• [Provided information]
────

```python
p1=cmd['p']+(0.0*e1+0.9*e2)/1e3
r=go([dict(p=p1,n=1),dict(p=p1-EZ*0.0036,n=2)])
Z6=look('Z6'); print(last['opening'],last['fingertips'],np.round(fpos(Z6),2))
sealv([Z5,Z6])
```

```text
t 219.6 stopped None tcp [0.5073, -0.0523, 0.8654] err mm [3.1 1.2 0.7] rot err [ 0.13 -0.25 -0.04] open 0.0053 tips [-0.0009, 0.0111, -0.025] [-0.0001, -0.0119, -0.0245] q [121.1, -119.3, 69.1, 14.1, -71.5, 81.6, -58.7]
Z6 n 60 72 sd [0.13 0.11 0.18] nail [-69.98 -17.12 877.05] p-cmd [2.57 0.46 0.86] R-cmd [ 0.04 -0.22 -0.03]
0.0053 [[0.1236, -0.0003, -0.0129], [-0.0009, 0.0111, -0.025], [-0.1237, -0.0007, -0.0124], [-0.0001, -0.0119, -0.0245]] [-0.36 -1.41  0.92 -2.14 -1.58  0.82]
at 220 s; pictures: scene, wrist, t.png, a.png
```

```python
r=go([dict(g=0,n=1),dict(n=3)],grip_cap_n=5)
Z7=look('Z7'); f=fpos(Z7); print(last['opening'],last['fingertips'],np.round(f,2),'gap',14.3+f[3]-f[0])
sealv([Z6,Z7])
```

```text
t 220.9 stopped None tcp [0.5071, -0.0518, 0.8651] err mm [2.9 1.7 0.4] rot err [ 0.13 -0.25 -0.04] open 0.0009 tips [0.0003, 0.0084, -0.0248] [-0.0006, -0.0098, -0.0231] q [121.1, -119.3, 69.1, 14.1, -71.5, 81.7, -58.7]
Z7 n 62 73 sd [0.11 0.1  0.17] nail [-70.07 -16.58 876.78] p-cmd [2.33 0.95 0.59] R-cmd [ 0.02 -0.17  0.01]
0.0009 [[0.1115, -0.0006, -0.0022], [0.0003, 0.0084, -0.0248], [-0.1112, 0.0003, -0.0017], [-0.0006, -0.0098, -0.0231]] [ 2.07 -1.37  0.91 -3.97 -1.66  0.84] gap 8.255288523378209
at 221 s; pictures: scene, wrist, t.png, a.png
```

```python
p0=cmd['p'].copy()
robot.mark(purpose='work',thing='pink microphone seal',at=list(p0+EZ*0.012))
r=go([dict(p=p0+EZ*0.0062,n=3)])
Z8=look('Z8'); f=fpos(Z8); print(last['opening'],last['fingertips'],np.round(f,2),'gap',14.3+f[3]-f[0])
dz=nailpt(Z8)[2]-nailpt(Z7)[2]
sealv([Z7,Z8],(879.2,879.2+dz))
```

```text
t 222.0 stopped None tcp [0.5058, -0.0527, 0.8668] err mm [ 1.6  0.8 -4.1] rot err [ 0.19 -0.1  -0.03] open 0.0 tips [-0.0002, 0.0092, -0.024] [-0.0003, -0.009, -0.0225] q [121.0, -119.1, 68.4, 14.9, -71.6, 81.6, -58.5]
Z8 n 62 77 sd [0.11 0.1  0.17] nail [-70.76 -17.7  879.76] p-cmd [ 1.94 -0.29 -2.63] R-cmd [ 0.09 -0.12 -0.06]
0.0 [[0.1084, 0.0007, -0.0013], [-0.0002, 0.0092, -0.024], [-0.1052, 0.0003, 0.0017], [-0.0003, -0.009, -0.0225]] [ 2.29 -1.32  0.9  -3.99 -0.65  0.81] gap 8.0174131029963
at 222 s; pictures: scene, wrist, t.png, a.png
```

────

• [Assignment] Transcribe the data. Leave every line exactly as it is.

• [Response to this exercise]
```python
p1=cmd['p']+(0.0*e1+0.9*e2)/1e3
r=go([dict(p=p1,n=1),dict(p=p1-EZ*0.0036,n=2)])
Z6=look('Z6'); print(last['opening'],last['fingertips'],np.round(fpos(Z6),2))
sealv([Z5,Z6])
```

```text
t 219.6 stopped None tcp [0.5073, -0.0523, 0.8654] err mm [3.1 1.2 0.7] rot err [ 0.13 -0.25 -0.04] open 0.0053 tips [-0.0009, 0.0111, -0.025] [-0.0001, -0.0119, -0.0245] q [121.1, -119.3, 69.1, 14.1, -71.5, 81.6, -58.7]
Z6 n 60 72 sd [0.13 0.11 0.18] nail [-69.98 -17.12 877.05] p-cmd [2.57 0.46 0.86] R-cmd [ 0.04 -0.22 -0.03]
0.0053 [[0.1236, -0.0003, -0.0129], [-0.0009, 0.0111, -0.025], [-0.1237, -0.0007, -0.0124], [-0.0001, -0.0119, -0.0245]] [-0.36 -1.41  0.92 -2.14 -1.58  0.82]
at 220 s; pictures: scene, wrist, t.png, a.png
```

```python
r=go([dict(g=0,n=1),dict(n=3)],grip_cap_n=5)
Z7=look('Z7'); f=fpos(Z7); print(last['opening'],last['fingertips'],np.round(f,2),'gap',14.3+f[3]-f[0])
sealv([Z6,Z7])
```

```text
t 220.9 stopped None tcp [0.5071, -0.0518, 0.8651] err mm [2.9 1.7 0.4] rot err [ 0.13 -0.25 -0.04] open 0.0009 tips [0.0003, 0.0084, -0.0248] [-0.0006, -0.0098, -0.0231] q [121.1, -119.3, 69.1, 14.1, -71.5, 81.7, -58.7]
Z7 n 62 73 sd [0.11 0.1  0.17] nail [-70.07 -16.58 876.78] p-cmd [2.33 0.95 0.59] R-cmd [ 0.02 -0.17  0.01]
0.0009 [[0.1115, -0.0006, -0.0022], [0.0003, 0.0084, -0.0248], [-0.1112, 0.0003, -0.0017], [-0.0006, -0.0098, -0.0231]] [ 2.07 -1.37  0.91 -3.97 -1.66  0.84] gap 8.255288523378209
at 221 s; pictures: scene, wrist, t.png, a.png
```

```python
p0=cmd['p'].copy()
robot.mark(purpose='work',thing='pink microphone seal',at=list(p0+EZ*0.012))
r=go([dict(p=p0+EZ*0.0062,n=3)])
Z8=look('Z8'); f=fpos(Z8); print(last['opening'],last['fingertips'],np.round(f,2),'gap',14.3+f[3]-f[0])
dz=nailpt(Z8)[2]-nailpt(Z7)[2]
sealv([Z7,Z8],(879.2,879.2+dz))
```

```text
t 222.0 stopped None tcp [0.5058, -0.0527, 0.8668] err mm [ 1.6  0.8 -4.1] rot err [ 0.19 -0.1  -0.03] open 0.0 tips [-0.0002, 0.0092, -0.024] [-0.0003, -0.009, -0.0225] q [121.0, -119.1, 68.4, 14.9, -71.6, 81.6, -58.5]
Z8 n 62 77 sd [0.11 0.1  0.17] nail [-70.76 -17.7  879.76] p-cmd [ 1.94 -0.29 -2.63] R-cmd [ 0.09 -0.12 -0.06]
0.0 [[0.1084, 0.0007, -0.0013], [-0.0002, 0.0092, -0.024], [-0.1052, 0.0003, 0.0017], [-0.0003, -0.009, -0.0225]] [ 2.29 -1.32  0.9  -3.99 -0.65  0.81] gap 8.0174131029963
at 222 s; pictures: scene, wrist, t.png, a.png
```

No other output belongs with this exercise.